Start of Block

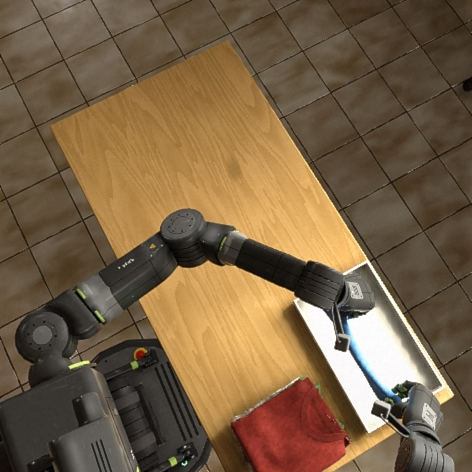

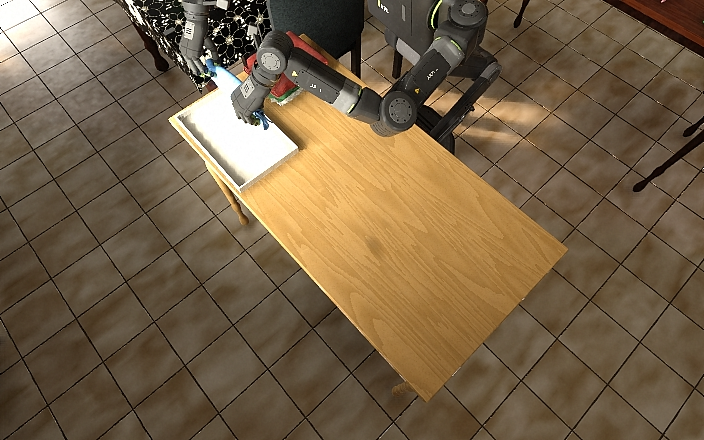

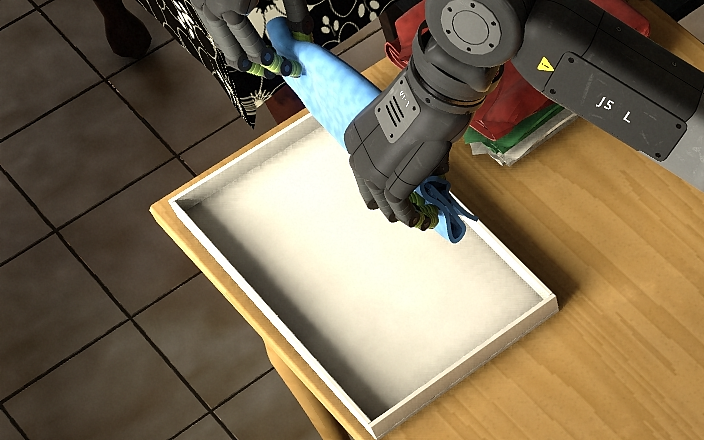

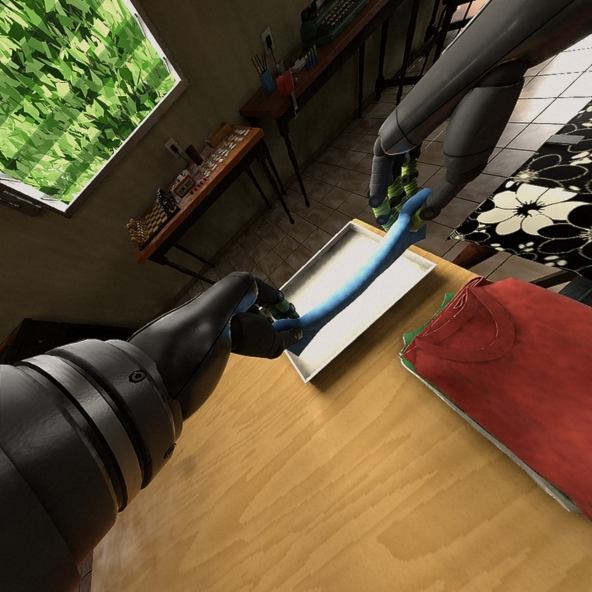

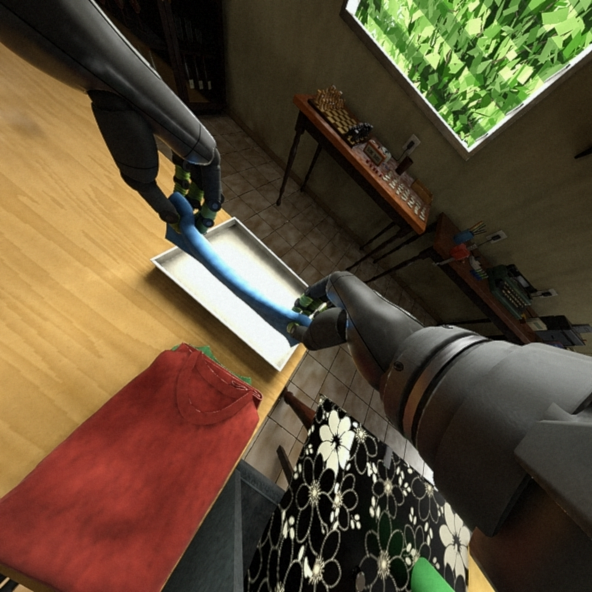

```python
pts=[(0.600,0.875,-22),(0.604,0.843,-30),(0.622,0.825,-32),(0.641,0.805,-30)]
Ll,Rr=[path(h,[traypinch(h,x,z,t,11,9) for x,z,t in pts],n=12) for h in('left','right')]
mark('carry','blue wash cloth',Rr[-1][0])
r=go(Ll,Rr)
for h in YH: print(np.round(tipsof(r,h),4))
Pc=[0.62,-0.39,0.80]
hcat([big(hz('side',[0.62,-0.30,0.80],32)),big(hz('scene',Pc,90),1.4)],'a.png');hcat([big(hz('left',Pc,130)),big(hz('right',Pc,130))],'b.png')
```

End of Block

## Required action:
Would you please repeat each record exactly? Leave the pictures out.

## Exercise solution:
```python
pts=[(0.600,0.875,-22),(0.604,0.843,-30),(0.622,0.825,-32),(0.641,0.805,-30)]
Ll,Rr=[path(h,[traypinch(h,x,z,t,11,9) for x,z,t in pts],n=12) for h in('left','right')]
mark('carry','blue wash cloth',Rr[-1][0])
r=go(Ll,Rr)
for h in YH: print(np.round(tipsof(r,h),4))
Pc=[0.62,-0.39,0.80]
hcat([big(hz('side',[0.62,-0.30,0.80],32)),big(hz('scene',Pc,90),1.4)],'a.png');hcat([big(hz('left',Pc,130)),big(hz('right',Pc,130))],'b.png')
```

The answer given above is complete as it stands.